Der geringste Abstand der beiden Flugzeuge betrug gemäss Radarsystem horizontal 0,6 Nautische Meilen (rund 1,1 Kilometer) und vertikal 50 Fuss (rund 15 Meter), wie aus dem am Montag veröffentlichten Schlussbericht der Sust zu der gefährlichen Annäherung hervorgeht.

Widerspruch blieb unbemerkt

Der schwere Vorfall wird darauf zurückgeführt, dass der Flugverkehrsleiter die für den Flug vorgesehene Flugfläche als Freigabe in das System der Flugsicherung eingab, per Funk der Airbus-Besatzung aber eine andere Sinkflugfreigabe erteilte. Keiner der fünf Flugverkehrsleiter, die sich mit der Führung des Flugzeuges befassten, bemerkten die Diskrepanz zwischen der Sinkflugfreigabe im System und der über Funk übermittelten Flughöhe.

Die Flugbesatzung befolgte zudem später die Anweisung der Flugverkehrsleitung statt der anders lautenden Ausweichanweisung des automatischen Systems TCAS (traffic alert and collision avoidance systems) weiter zu folgen. Dies führte zu einer weiteren Reduktion des Abstandes der beiden Flugzeuge am Kreuzungspunkt. So entstand eine hohe Kollisionsgefahr.

Die Entstehung des schweren Vorfalls wurde dadurch begünstigt, dass eine zum selben Zeitpunkt stattfindende Übung der Flufgwaffe bei der zivilen Flugsicherung zu einer erhöhten Arbeitslast und einer erschwerten Übersicht führte. Der Flugsicherung stand zudem kein technisches Sicherheitsnetz zur Verfügung, das in der Lage gewesen wäre, den Arbeitsfehler eines Flugverkehrsleiters rechtzeitig anzuzeigen. Diesbezüglich erliess die Sust eine Sicherheitsempfehlung.

Skyguide

reagiert

Die für die Flugsicherung zuständige Skyguide wird nun in der Nacht auf (morgigen) Dienstag respektive in der Nacht auf den kommenden 10. Dezember in den Bezirksleitstellen Genf und Zürich den nächsten Schritt im Projekt "Stripless" durchführen.

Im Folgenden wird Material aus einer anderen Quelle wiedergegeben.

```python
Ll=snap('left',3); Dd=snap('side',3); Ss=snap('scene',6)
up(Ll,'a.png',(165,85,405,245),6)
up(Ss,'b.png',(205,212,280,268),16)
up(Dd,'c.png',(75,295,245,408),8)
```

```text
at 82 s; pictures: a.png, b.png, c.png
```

Dazu gehört auch ein neues Sicherheitsnetz zur Überwachung der Flughöhe, wie es von der Sust in einer Sicherheitsempfehlung als Folge des Vorfalls vom 10. Juni 2011 gefordert worden war. Die so genannte EHS-CLAM-Funktion (Cleared Level Adherence Monitoring based on Enhanced Mode S) warnt den Fluglotsen bei einer Diskrepanz zwischen der Höhenfreigabe der Flugsicherung und der Einstellung im Flugzeug.

Die CLAM-Funktion war bereits Anfang 2012 in einer ersten Version operationell installiert worden. Der neue Release integriert nun die ausführlichen Flugzeugdaten und einen automatischen Alarm in die frühere Funktion.

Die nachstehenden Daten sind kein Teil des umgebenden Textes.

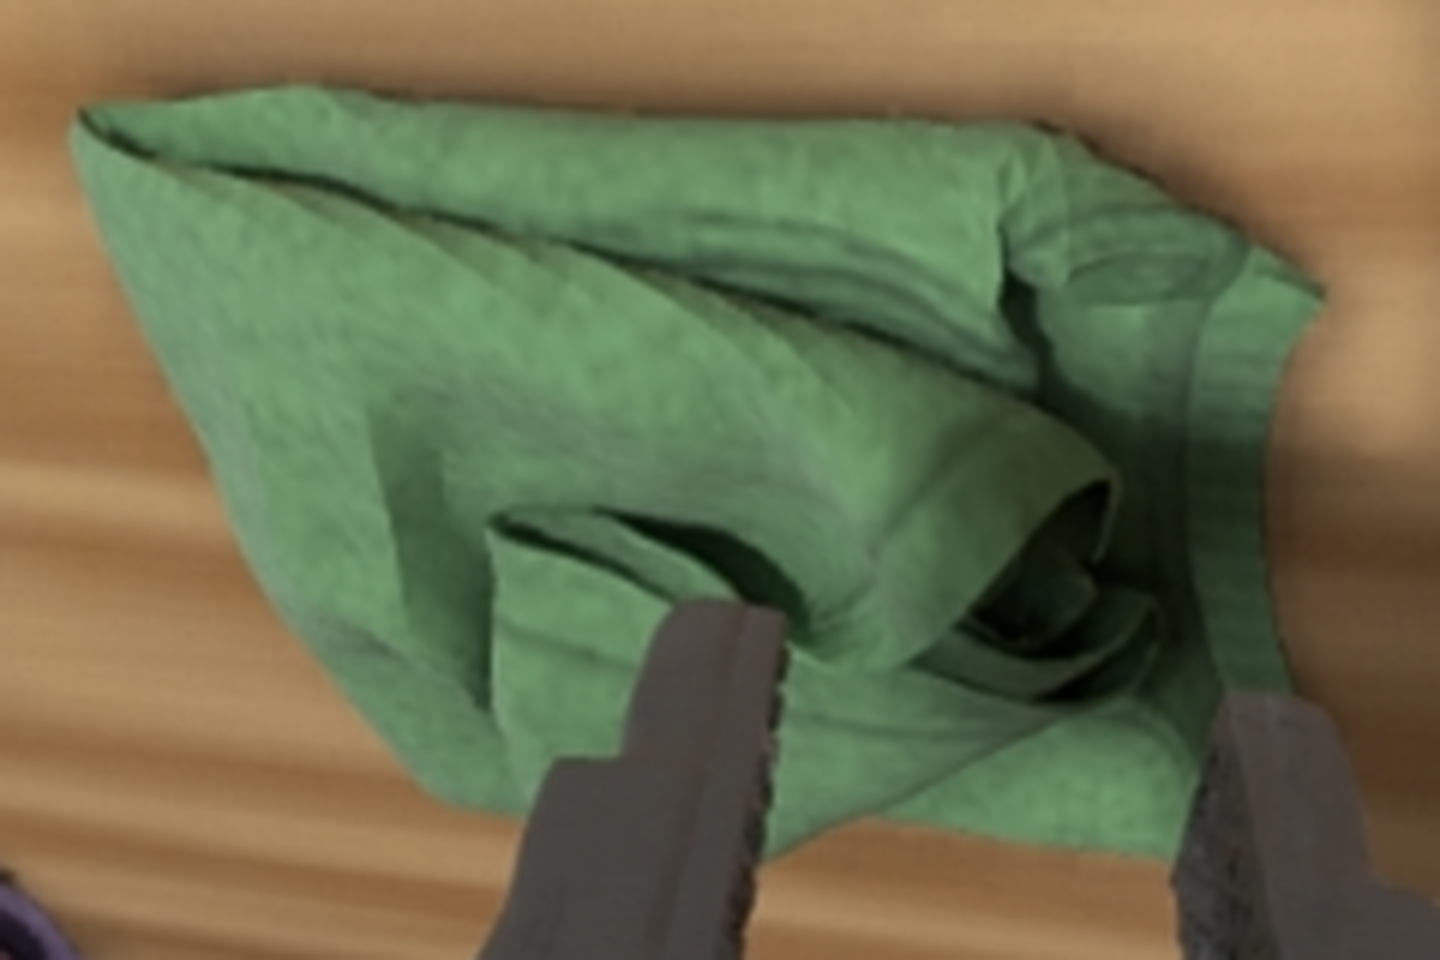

Die elektronische Koordination ermöglicht den Flugverkehrsleitern neu die Übergabe von Flugzeugen per Mausklick ohne telefonische Koordination zwischen den verschiedenen Sektoren, wie es weiter heisst.

Der Wegfall dieser bisher notwendigen Koordination per Telefon reduziere den Arbeitsaufwand, limitiere mögliche Fehlerquellen und erhöhe somit weiter das Sicherheitsniveau und die Effizienz in der Luft. Mit der Anwendung der elektronischen Koordination setzt Skyguide dabei gemäss eigenen Angaben einen der wichtigsten Meilensteine in der Flugsicherung der letzten 30 Jahre.